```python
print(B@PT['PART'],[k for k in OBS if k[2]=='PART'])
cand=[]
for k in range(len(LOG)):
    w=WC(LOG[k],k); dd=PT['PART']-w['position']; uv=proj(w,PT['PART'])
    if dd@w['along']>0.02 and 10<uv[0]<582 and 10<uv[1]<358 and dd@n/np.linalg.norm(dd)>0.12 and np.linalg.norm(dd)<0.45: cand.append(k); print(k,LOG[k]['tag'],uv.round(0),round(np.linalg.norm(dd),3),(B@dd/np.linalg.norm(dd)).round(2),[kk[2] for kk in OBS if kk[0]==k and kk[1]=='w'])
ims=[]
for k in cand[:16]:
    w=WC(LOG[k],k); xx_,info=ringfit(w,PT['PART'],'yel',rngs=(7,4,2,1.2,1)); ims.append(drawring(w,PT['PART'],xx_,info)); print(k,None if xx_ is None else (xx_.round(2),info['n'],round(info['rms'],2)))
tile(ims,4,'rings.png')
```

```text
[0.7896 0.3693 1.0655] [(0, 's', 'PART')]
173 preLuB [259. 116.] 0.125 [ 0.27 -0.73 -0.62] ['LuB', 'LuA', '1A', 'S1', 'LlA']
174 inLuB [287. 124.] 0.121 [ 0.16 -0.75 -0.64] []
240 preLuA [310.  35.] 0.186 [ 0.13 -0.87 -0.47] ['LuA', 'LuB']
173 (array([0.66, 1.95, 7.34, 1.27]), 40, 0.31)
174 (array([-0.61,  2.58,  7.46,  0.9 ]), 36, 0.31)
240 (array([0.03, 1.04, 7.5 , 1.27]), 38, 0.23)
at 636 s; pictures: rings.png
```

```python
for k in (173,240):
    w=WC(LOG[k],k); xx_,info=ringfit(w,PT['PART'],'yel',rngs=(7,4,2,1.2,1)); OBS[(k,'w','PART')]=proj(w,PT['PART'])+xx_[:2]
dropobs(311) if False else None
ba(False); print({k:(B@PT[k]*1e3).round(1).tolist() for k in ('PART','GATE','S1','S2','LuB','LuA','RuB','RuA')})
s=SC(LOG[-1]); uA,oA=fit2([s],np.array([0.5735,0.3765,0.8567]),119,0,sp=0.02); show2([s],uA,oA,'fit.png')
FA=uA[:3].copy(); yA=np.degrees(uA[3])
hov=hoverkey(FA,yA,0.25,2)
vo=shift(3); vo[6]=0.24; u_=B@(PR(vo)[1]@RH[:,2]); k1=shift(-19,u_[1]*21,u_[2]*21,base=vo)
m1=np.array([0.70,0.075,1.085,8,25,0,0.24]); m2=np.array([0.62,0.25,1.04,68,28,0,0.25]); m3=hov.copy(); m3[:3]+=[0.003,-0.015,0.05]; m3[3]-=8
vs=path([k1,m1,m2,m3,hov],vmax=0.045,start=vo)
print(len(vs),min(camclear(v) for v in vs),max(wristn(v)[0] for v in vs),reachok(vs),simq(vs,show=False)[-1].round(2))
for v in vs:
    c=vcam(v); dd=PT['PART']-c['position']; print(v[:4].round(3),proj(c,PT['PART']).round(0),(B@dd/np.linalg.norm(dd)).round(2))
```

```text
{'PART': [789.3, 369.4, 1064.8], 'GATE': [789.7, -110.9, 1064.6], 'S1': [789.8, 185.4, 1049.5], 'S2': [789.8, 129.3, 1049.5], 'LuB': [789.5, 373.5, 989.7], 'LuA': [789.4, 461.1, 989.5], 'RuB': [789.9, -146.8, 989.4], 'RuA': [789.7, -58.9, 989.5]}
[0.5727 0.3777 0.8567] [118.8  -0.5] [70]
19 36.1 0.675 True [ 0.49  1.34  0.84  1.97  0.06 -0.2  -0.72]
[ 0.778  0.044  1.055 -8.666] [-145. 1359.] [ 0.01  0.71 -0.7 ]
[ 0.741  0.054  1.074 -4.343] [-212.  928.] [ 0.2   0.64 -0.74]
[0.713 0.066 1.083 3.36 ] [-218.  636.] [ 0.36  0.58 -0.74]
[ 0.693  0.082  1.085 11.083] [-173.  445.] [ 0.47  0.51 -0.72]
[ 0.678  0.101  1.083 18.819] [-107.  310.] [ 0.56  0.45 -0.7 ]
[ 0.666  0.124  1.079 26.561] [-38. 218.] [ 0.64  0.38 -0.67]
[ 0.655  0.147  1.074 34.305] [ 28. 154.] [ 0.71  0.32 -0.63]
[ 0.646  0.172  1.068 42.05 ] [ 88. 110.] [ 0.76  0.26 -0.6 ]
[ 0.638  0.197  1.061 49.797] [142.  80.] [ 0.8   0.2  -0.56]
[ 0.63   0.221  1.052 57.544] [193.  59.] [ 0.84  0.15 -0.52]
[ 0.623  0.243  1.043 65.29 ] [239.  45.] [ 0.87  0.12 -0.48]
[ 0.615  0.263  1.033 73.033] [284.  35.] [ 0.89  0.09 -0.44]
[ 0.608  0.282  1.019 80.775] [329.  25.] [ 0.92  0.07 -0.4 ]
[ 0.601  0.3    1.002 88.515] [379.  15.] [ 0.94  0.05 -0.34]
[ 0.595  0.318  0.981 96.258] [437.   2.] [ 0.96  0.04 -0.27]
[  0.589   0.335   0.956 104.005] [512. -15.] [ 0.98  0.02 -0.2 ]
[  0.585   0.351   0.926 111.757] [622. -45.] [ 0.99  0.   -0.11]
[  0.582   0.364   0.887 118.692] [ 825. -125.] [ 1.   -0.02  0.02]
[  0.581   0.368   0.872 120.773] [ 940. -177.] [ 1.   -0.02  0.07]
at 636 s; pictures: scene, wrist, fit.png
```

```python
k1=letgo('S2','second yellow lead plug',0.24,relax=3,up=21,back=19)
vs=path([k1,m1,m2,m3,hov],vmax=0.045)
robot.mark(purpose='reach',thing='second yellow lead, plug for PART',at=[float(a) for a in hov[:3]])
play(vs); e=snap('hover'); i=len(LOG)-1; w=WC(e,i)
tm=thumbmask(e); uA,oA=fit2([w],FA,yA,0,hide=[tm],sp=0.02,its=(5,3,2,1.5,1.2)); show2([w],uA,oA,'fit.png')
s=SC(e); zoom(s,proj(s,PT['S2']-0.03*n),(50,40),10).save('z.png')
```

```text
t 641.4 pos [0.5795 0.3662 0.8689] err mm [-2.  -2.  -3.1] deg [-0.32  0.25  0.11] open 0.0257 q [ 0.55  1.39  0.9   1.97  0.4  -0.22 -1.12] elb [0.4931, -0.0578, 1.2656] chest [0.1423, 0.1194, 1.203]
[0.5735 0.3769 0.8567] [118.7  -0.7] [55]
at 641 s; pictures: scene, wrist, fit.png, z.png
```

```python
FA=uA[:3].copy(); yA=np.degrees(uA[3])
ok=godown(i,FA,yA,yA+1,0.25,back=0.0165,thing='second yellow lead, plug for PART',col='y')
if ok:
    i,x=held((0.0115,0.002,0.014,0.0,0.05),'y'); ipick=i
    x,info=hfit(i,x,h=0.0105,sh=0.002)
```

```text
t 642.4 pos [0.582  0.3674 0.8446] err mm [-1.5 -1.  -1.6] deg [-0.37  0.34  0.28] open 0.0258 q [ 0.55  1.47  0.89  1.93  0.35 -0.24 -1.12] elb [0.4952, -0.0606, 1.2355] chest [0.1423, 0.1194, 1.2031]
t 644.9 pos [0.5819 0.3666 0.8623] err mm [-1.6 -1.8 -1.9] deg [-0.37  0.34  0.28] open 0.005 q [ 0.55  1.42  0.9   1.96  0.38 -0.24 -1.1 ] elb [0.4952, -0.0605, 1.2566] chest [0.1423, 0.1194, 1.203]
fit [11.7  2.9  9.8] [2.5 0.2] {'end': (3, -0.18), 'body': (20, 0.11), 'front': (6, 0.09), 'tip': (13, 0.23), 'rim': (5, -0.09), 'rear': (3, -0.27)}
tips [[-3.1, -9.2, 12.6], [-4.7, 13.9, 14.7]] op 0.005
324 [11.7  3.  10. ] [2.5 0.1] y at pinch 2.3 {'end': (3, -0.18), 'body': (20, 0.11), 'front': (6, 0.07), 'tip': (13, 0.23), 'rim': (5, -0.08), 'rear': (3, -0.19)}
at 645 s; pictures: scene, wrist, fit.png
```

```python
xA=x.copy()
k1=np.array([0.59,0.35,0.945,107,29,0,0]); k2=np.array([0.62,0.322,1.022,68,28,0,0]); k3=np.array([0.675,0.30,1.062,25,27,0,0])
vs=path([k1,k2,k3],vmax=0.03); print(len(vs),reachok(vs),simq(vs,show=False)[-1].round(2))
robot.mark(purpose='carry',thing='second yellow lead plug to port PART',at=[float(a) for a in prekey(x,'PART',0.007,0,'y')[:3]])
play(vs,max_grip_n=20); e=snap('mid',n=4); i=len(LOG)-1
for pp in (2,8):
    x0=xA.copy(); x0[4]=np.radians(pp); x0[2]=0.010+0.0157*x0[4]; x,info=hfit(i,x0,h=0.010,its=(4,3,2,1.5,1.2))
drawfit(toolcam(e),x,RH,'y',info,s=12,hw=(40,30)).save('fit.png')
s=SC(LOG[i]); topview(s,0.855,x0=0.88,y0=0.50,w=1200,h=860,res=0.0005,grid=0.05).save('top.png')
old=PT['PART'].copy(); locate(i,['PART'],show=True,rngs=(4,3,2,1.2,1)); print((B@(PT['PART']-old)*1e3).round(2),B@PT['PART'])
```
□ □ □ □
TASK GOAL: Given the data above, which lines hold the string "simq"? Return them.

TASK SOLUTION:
print(len(vs),min(camclear(v) for v in vs),max(wristn(v)[0] for v in vs),reachok(vs),simq(vs,show=False)[-1].round(2))
vs=path([k1,k2,k3],vmax=0.03); print(len(vs),reachok(vs),simq(vs,show=False)[-1].round(2))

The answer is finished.